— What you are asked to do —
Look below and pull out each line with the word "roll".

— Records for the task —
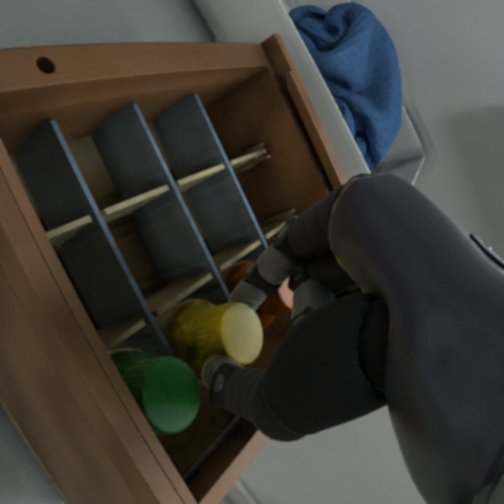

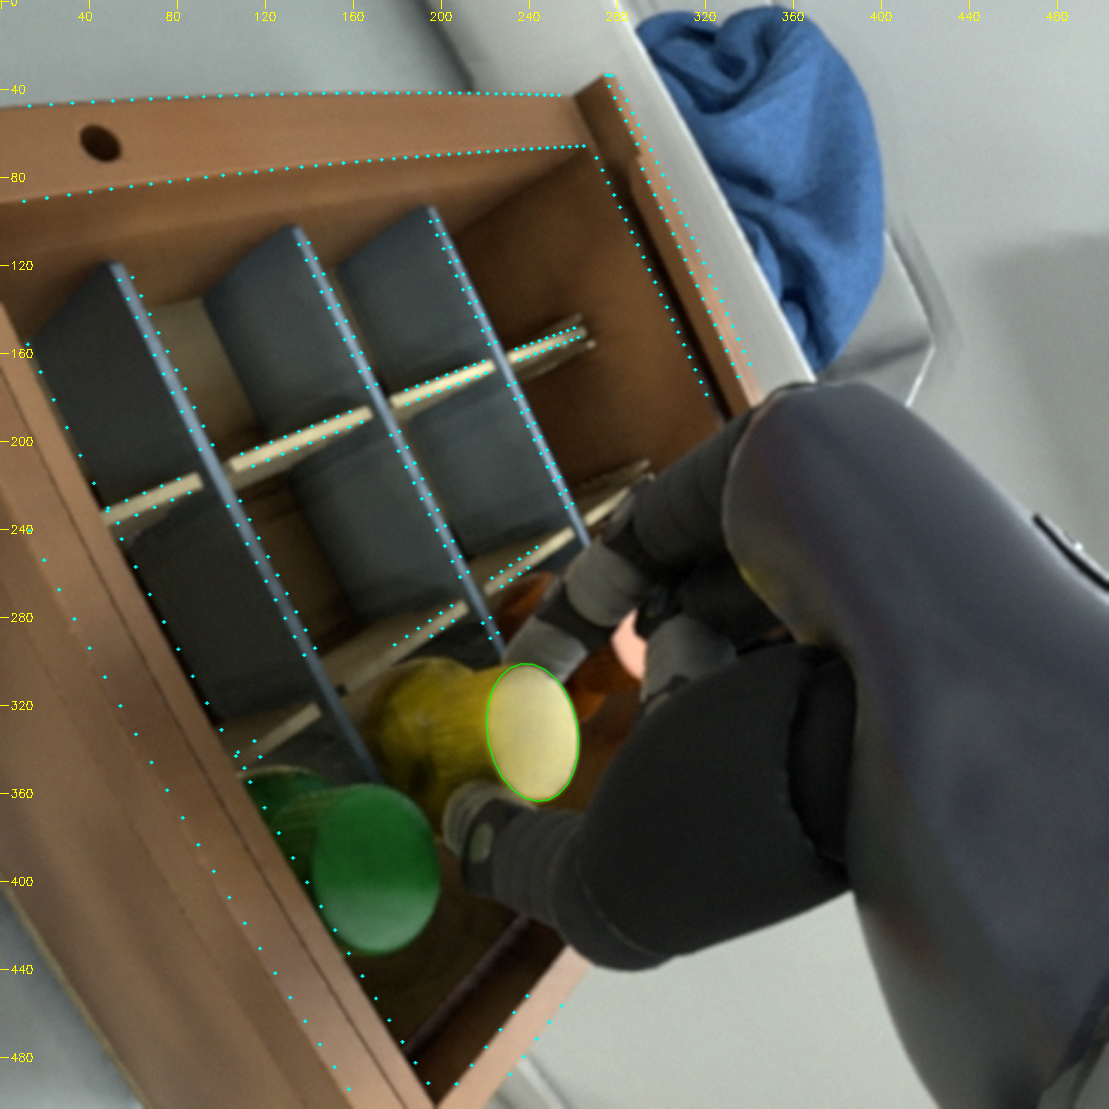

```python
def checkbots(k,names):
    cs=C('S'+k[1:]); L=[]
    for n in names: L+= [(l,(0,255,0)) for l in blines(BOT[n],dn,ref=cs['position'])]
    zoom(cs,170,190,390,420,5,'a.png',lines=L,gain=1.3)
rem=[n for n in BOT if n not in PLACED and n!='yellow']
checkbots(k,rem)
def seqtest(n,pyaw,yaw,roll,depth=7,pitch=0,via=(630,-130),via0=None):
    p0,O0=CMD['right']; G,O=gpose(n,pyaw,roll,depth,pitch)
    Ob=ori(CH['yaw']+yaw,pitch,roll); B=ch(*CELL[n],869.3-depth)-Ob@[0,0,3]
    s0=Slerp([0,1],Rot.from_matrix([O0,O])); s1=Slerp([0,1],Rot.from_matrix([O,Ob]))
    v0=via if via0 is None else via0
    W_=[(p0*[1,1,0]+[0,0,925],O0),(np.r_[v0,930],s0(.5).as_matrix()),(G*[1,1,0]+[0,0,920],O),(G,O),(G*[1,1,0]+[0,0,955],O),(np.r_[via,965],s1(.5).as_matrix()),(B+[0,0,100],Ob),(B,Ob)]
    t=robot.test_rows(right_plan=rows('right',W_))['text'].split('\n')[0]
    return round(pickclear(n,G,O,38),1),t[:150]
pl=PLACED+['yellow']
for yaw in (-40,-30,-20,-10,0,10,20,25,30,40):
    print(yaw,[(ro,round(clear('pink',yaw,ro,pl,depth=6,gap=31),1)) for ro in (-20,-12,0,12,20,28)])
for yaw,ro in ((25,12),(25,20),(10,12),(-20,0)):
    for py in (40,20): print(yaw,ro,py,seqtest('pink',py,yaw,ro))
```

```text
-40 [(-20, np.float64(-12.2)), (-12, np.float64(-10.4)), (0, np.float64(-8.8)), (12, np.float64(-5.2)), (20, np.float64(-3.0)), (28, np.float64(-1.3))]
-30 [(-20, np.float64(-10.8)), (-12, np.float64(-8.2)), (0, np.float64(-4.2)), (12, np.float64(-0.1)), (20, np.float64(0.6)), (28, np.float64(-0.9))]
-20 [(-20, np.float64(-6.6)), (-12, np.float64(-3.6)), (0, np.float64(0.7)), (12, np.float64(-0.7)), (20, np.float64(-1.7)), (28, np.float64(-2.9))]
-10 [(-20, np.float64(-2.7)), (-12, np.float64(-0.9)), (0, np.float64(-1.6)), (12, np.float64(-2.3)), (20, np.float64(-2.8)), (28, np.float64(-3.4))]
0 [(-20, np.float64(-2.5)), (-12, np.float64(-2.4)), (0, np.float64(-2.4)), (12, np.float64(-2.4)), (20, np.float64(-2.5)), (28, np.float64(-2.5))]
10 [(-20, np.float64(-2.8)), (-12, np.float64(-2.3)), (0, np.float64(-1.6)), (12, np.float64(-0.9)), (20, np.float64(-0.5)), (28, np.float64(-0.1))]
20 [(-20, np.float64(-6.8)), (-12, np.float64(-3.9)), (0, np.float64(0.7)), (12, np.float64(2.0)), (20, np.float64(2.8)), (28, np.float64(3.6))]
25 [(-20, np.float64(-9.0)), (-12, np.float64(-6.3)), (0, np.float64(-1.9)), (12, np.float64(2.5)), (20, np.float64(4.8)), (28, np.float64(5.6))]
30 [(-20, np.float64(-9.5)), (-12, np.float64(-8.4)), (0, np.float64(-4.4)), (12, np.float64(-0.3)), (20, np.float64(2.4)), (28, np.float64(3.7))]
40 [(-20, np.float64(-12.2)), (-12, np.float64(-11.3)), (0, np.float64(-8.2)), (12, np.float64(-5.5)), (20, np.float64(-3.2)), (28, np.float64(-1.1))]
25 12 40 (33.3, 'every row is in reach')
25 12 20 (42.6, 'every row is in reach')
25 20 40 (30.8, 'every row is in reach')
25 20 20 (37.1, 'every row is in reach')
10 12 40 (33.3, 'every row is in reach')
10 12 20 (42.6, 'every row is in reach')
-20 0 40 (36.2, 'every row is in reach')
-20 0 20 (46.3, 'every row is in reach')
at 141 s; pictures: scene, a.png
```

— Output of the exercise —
def seqtest(n,pyaw,yaw,roll,depth=7,pitch=0,via=(630,-130),via0=None):
    p0,O0=CMD['right']; G,O=gpose(n,pyaw,roll,depth,pitch)
    Ob=ori(CH['yaw']+yaw,pitch,roll); B=ch(*CELL[n],869.3-depth)-Ob@[0,0,3]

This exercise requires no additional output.